▎ 摘　　要

This paper analyzes carbon nanomaterial-reinforced PA66/NBR rubber-plastic blended composites to correlate the blending mechanism and reinforcing properties by molecular dynamics (MD) simulations. The molecular models of pure NBR, PA66/NBR, GE/PA66/NBR, and GO/PA66/NBR composites were developed and investigated. The mechanical properties of the four composites were investigated by the constant strain method. A molecular model with NBR composites as the core and iron atomic layers as the upper and lower layers was established to investigate the tribological properties, and the rubber-plastic co-blending mechanism was also analyzed.

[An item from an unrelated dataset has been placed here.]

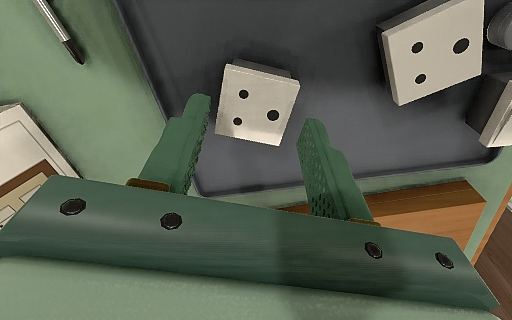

The results showed that PA66, GE, and GO could gradually improve the mechanical properties of NBR composites. Meanwhile, the cohesive energy density, mean square displacement, free volume, friction coefficient, and wear rate also gradually decreased. The incorporation of PA66 would form a bond between the interface between the rubber and plastic to make each other's properties complementary. Meanwhile, GE had a high specific surface area and strong van der Waals force, which also improved the reinforcing effect. In addition, the GO/PA66/NBR composites had the best blending characteristics and the best mechanical and tribological properties due to the abundant oxygen-containing functional groups on the GO surface that further reduce the kinematic activity.